This dish is best enjoyed as soon as you make it because the flavors are freshest immediately after assembling the dish. If you don’t think you can finish the entire dish, do not toss the zucchini noodles in the avocado pesto. Store the noodles and sauce separately in the fridge and eat within the next couple days.
- Prep Time:10m
- Total Time:10m
- 3 medium zucchini, spiralized
- 1 ripe avocado, pitted and peeled
- 1 c loosely-packed fresh basil leaves
- 1 tbsp. extra-virgin olive oil
- 3 tbsp. freshly-squeezed lemon juice
- 1 clove garlic, minced
- 1 tbsp. nutritional yeast
- pinch of sea salt
- pinch of pepper
- 1 c cherry tomatoes, halved
- After spiralizing the zucchini noodles, place them in a strainer in the sink and sprinkle a little sea salt on them to help draw out some of the moisture.
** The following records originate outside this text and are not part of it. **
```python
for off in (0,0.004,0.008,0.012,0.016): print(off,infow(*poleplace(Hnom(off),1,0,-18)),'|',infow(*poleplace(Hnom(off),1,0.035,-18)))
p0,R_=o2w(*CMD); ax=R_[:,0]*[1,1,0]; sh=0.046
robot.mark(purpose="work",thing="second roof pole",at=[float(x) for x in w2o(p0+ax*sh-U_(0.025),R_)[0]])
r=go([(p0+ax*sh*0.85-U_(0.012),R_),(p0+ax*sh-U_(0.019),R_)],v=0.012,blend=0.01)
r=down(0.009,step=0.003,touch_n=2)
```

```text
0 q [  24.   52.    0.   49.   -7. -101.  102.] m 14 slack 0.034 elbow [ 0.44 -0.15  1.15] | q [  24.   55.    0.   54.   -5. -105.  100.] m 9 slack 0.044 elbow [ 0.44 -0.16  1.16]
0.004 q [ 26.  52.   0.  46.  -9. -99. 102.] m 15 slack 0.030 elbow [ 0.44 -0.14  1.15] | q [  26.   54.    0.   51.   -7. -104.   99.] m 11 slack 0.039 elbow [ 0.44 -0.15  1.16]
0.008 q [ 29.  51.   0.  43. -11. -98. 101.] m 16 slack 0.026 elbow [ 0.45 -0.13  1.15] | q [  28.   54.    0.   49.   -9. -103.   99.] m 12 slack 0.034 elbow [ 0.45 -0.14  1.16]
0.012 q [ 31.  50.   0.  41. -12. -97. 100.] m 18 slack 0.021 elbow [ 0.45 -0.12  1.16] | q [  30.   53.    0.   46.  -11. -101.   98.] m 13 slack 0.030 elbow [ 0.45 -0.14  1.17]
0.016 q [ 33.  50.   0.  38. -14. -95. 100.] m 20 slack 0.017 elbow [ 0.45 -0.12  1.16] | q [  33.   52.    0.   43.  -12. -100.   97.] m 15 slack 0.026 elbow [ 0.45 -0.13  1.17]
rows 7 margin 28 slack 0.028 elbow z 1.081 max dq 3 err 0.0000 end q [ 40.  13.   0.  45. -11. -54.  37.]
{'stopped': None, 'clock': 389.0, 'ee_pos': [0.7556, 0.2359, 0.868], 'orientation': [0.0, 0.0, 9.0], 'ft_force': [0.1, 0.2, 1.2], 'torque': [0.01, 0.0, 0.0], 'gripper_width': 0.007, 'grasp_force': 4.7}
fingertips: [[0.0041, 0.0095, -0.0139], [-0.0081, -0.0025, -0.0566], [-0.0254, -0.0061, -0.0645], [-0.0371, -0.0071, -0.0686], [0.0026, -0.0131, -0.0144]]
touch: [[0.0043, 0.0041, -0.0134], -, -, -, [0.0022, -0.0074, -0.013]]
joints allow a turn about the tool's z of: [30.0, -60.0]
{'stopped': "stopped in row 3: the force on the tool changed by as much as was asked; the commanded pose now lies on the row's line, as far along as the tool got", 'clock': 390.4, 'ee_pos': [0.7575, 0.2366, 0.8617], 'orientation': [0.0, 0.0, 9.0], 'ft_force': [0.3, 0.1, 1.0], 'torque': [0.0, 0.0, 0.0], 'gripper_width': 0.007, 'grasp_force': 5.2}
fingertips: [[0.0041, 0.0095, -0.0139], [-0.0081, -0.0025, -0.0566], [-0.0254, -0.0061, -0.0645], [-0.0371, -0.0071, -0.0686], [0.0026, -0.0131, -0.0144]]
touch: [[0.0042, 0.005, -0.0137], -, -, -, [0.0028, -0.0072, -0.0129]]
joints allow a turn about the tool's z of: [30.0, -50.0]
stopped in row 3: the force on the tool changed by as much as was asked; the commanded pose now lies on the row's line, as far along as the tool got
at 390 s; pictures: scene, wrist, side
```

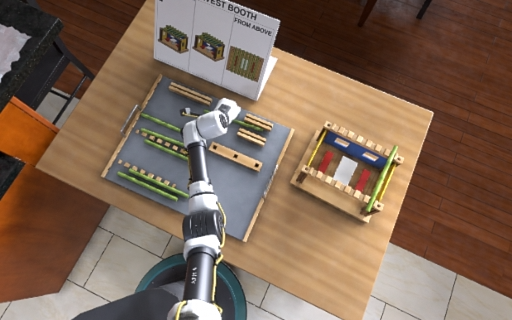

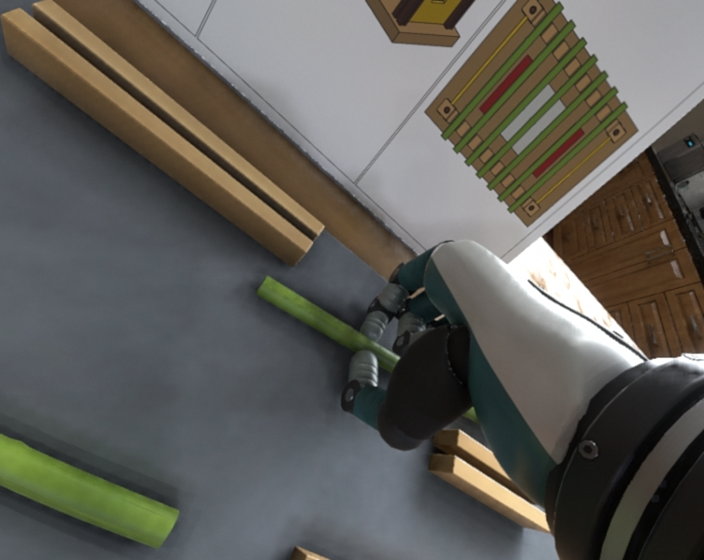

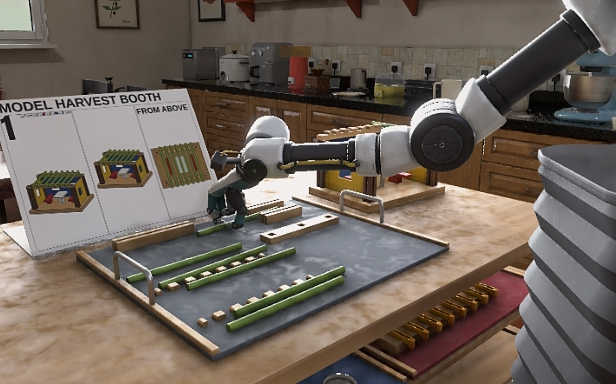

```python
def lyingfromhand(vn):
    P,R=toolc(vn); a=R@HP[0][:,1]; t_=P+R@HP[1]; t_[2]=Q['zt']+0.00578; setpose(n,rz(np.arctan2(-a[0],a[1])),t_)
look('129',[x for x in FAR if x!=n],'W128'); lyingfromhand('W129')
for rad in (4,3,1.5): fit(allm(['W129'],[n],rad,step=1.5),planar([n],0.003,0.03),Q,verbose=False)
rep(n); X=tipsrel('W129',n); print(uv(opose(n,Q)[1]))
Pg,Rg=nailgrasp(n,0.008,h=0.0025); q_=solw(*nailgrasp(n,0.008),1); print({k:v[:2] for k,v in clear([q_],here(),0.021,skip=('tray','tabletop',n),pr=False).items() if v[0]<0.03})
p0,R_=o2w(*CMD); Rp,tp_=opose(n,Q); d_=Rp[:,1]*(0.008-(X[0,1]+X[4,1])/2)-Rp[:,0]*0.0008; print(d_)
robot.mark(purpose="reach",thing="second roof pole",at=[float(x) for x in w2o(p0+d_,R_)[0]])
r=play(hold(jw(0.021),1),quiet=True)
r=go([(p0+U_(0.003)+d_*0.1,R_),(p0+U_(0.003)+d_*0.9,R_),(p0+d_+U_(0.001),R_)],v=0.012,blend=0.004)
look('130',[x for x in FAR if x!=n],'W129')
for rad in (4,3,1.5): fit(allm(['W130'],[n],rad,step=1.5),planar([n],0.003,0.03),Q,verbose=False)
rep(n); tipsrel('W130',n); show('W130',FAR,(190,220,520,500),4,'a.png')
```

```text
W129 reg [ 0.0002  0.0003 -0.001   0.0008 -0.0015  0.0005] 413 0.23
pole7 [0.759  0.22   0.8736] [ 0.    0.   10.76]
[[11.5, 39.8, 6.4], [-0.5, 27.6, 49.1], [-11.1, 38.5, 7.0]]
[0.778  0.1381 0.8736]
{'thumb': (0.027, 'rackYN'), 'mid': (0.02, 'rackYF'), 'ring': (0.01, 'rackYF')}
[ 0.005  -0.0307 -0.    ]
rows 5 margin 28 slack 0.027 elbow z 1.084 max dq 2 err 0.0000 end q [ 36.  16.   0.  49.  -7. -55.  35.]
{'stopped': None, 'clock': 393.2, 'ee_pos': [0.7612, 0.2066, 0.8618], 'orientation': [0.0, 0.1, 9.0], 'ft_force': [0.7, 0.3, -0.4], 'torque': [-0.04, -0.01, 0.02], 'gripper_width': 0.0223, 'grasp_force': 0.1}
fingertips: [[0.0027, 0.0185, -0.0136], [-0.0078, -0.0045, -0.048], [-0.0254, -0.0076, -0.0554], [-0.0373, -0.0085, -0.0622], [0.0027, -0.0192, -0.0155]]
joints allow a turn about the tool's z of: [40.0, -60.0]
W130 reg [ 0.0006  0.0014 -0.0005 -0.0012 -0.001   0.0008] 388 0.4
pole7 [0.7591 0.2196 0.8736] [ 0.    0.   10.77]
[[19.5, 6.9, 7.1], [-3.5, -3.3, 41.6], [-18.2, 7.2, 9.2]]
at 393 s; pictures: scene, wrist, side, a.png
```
- Add the avocado, basil, olive oil, lemon juice, garlic, nutritional yeast, and sea salt and pepper in a blender and blend until smooth.
- Rinse the zucchini noodles and gently pat them dry with some paper towels.
- Add the zucchini noodles to a large mixing bowl and pour the avocado pesto over them. Toss to coat all of the noodles and then add the cherry tomatoes. Serve and enjoy.
- If you have leftovers, they will keep fresh in an airtight container in the fridge for up to 24 hours. You can always store noodles and pesto separately to stay fresh for a couple days.